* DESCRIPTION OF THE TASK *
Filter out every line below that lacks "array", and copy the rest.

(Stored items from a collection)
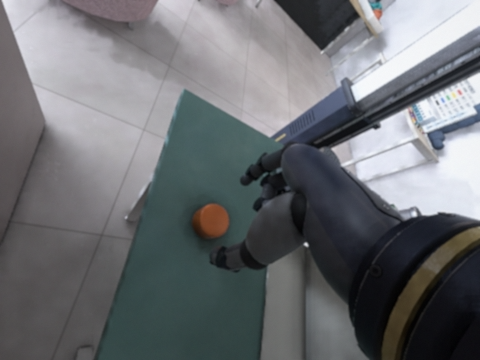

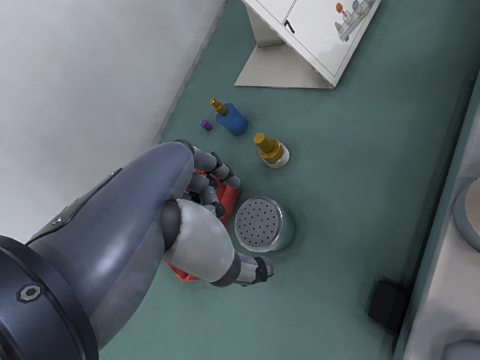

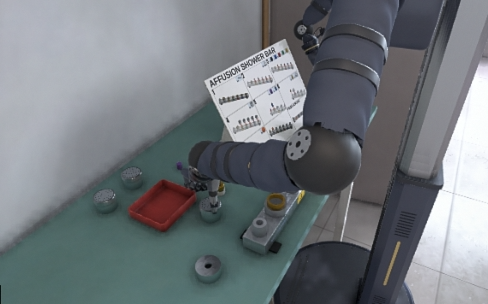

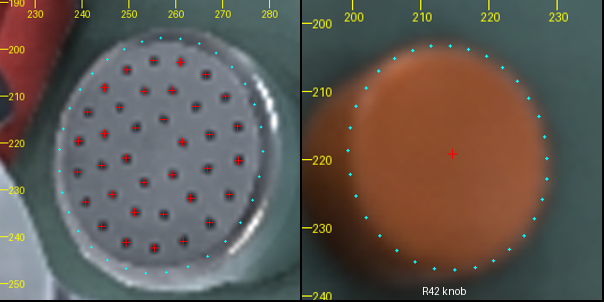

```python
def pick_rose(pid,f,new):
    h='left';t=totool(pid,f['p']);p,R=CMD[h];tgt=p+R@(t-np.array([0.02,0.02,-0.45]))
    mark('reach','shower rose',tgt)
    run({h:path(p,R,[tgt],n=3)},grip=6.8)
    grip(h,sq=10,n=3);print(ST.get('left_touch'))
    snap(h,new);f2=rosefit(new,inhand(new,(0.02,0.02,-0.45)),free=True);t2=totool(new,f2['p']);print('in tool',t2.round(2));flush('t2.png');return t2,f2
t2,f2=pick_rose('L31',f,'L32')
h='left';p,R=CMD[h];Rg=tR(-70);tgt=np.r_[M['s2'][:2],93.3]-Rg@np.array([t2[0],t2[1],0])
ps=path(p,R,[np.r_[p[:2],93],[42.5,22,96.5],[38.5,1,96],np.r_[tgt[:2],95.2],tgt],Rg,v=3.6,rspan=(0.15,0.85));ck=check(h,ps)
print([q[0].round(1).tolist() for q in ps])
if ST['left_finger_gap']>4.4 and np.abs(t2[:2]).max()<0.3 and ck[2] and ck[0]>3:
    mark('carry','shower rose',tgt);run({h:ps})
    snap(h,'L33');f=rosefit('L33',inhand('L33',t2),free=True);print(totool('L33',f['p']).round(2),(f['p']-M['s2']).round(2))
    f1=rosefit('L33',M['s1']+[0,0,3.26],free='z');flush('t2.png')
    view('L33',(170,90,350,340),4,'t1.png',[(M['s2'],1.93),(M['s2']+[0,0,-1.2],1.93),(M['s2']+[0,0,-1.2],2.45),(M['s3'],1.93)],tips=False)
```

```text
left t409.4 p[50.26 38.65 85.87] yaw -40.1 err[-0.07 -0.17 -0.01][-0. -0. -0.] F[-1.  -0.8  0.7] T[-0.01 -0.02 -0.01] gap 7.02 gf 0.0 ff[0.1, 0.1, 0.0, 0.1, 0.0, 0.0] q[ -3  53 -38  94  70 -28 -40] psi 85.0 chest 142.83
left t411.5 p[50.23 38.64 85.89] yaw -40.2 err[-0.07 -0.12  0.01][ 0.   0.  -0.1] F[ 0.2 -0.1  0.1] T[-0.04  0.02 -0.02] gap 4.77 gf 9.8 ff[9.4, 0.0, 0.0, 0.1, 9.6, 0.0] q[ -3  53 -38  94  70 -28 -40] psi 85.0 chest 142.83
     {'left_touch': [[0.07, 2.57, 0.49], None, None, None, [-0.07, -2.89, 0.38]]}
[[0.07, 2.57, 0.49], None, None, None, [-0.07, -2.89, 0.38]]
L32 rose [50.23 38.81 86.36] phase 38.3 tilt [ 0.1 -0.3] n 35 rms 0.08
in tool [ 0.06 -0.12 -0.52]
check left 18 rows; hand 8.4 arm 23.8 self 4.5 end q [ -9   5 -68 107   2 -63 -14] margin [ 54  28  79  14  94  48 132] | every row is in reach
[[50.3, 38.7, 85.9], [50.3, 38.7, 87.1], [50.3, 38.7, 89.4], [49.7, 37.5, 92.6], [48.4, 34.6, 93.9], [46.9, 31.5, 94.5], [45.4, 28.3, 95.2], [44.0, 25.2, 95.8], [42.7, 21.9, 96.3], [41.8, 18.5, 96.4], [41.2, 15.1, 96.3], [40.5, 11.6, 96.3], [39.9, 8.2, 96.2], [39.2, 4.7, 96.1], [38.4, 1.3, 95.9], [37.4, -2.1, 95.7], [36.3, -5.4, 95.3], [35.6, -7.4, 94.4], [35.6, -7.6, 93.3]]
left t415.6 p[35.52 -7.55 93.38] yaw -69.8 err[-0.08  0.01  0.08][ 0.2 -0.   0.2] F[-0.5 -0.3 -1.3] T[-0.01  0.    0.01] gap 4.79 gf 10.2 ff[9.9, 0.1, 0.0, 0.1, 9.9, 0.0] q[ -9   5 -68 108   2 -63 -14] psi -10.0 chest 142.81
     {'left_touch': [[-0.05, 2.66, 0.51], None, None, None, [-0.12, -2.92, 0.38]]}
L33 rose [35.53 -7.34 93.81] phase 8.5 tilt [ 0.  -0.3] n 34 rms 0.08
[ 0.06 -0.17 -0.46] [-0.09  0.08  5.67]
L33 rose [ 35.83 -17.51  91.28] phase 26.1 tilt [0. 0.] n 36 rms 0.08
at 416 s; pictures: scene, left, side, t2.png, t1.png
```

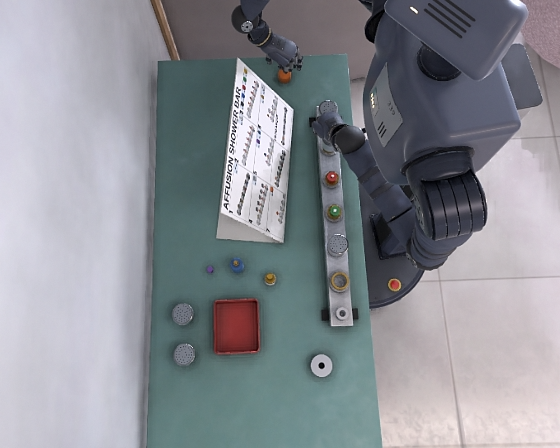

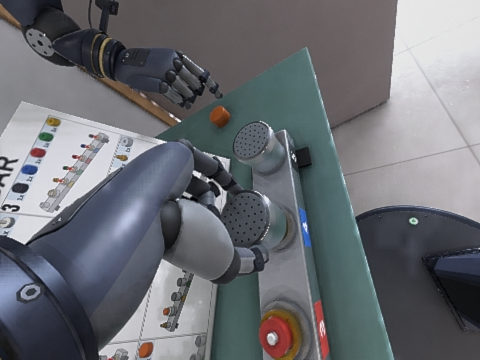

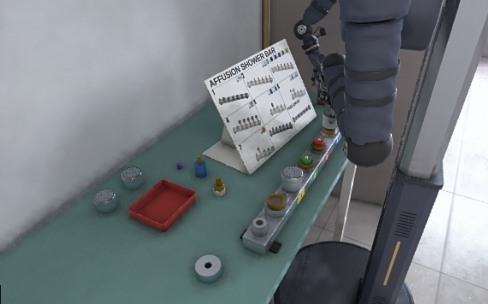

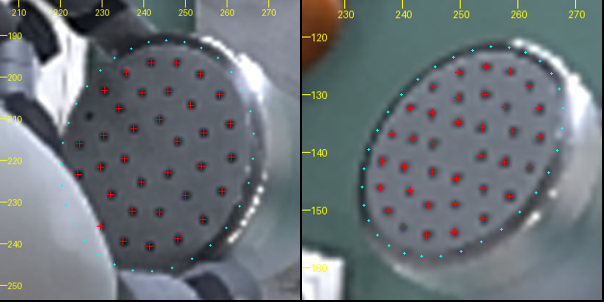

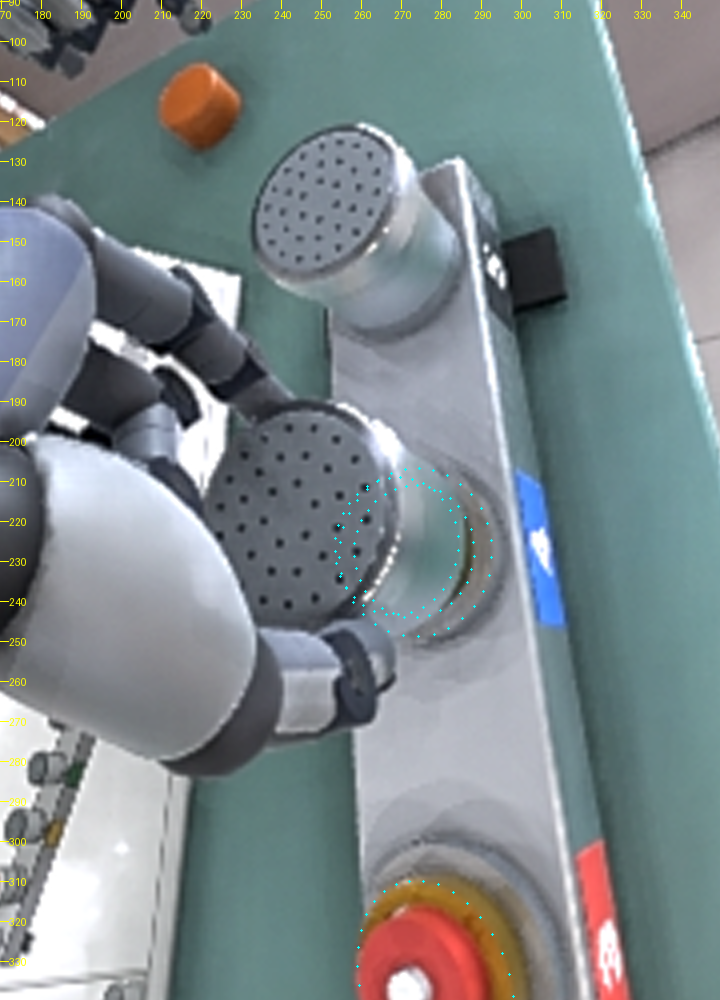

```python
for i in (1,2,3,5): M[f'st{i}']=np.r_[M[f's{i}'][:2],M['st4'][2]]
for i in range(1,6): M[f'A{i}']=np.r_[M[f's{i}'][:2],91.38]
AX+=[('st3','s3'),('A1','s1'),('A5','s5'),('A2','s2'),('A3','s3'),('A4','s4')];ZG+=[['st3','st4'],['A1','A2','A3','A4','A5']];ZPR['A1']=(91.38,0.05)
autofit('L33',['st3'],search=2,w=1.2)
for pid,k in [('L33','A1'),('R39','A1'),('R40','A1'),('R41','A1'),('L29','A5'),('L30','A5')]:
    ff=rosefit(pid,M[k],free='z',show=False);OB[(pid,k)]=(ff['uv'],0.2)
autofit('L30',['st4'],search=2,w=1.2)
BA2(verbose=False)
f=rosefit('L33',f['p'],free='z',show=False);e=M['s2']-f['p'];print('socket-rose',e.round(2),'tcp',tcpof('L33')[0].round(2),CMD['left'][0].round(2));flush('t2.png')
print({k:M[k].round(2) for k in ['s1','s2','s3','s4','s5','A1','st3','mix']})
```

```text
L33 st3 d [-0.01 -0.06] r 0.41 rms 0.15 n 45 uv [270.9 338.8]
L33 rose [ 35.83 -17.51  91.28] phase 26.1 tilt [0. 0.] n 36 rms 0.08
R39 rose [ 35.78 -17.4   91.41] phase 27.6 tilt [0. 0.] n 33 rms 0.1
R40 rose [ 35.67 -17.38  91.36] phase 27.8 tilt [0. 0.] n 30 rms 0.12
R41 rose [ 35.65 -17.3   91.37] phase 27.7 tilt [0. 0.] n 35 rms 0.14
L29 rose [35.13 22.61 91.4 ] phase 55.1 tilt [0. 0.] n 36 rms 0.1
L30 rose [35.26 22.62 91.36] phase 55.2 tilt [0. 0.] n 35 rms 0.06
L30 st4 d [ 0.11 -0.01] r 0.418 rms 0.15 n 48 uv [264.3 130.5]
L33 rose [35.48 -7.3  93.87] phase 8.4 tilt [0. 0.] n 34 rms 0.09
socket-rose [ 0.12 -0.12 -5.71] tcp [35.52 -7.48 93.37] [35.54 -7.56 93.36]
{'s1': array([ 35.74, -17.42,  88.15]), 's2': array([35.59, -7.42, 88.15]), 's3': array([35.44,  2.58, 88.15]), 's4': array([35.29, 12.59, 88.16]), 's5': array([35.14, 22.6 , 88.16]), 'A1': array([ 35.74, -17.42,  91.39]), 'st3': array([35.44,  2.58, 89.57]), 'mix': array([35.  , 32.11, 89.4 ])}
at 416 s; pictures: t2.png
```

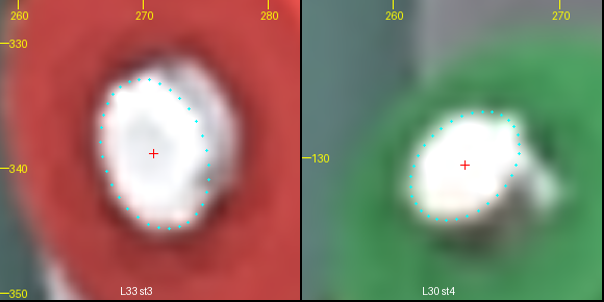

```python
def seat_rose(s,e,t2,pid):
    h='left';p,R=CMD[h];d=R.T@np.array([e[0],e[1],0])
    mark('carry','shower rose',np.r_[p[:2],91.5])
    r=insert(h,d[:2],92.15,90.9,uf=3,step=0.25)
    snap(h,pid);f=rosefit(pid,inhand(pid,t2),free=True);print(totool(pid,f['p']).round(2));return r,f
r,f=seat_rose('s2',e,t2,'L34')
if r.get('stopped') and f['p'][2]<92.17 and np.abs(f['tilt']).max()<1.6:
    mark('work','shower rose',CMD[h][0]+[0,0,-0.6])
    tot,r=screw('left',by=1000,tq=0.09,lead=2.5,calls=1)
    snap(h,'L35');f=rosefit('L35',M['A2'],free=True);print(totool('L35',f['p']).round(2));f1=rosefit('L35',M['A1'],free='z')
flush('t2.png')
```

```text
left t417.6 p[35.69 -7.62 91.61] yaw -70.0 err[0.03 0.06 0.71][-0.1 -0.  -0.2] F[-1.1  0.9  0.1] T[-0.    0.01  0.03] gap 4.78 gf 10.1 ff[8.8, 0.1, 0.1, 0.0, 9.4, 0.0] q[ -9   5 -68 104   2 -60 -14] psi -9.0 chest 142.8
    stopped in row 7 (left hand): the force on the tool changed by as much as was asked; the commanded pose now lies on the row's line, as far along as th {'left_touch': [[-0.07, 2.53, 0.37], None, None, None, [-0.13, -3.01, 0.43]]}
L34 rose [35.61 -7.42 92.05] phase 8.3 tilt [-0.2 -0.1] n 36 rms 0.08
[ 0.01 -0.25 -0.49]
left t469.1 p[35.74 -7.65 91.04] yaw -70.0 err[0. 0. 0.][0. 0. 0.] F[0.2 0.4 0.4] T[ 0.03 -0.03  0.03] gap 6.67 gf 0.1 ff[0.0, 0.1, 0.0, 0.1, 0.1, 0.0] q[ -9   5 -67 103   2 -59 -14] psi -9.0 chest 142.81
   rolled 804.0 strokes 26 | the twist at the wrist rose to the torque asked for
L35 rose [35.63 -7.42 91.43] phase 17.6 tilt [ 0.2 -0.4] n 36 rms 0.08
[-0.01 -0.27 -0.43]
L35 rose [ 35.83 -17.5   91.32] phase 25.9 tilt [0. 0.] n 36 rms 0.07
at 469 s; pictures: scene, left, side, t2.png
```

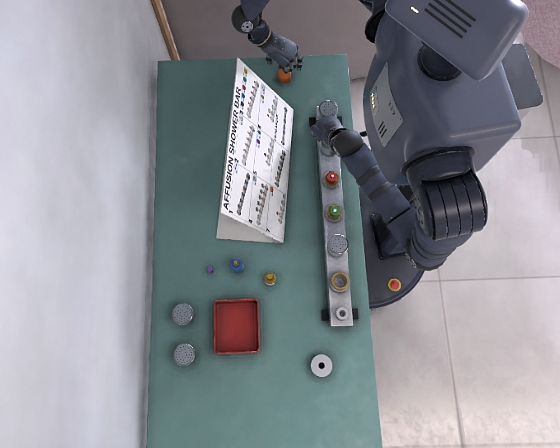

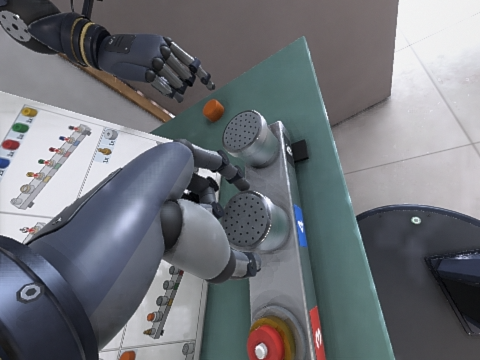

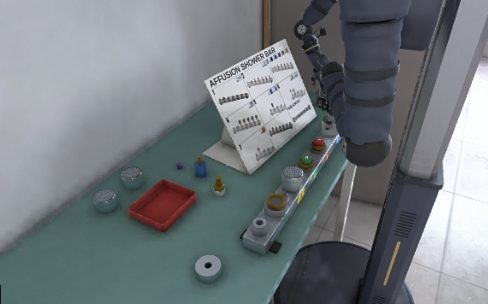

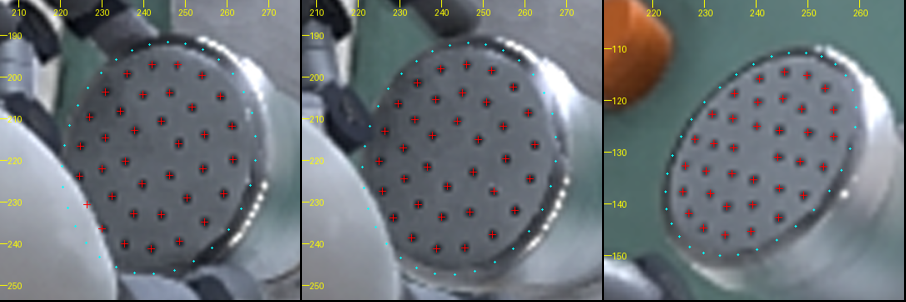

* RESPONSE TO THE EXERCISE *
    h='left';t=totool(pid,f['p']);p,R=CMD[h];tgt=p+R@(t-np.array([0.02,0.02,-0.45]))
h='left';p,R=CMD[h];Rg=tR(-70);tgt=np.r_[M['s2'][:2],93.3]-Rg@np.array([t2[0],t2[1],0])
{'s1': array([ 35.74, -17.42,  88.15]), 's2': array([35.59, -7.42, 88.15]), 's3': array([35.44,  2.58, 88.15]), 's4': array([35.29, 12.59, 88.16]), 's5': array([35.14, 22.6 , 88.16]), 'A1': array([ 35.74, -17.42,  91.39]), 'st3': array([35.44,  2.58, 89.57]), 'mix': array([35.  , 32.11, 89.4 ])}
    h='left';p,R=CMD[h];d=R.T@np.array([e[0],e[1],0])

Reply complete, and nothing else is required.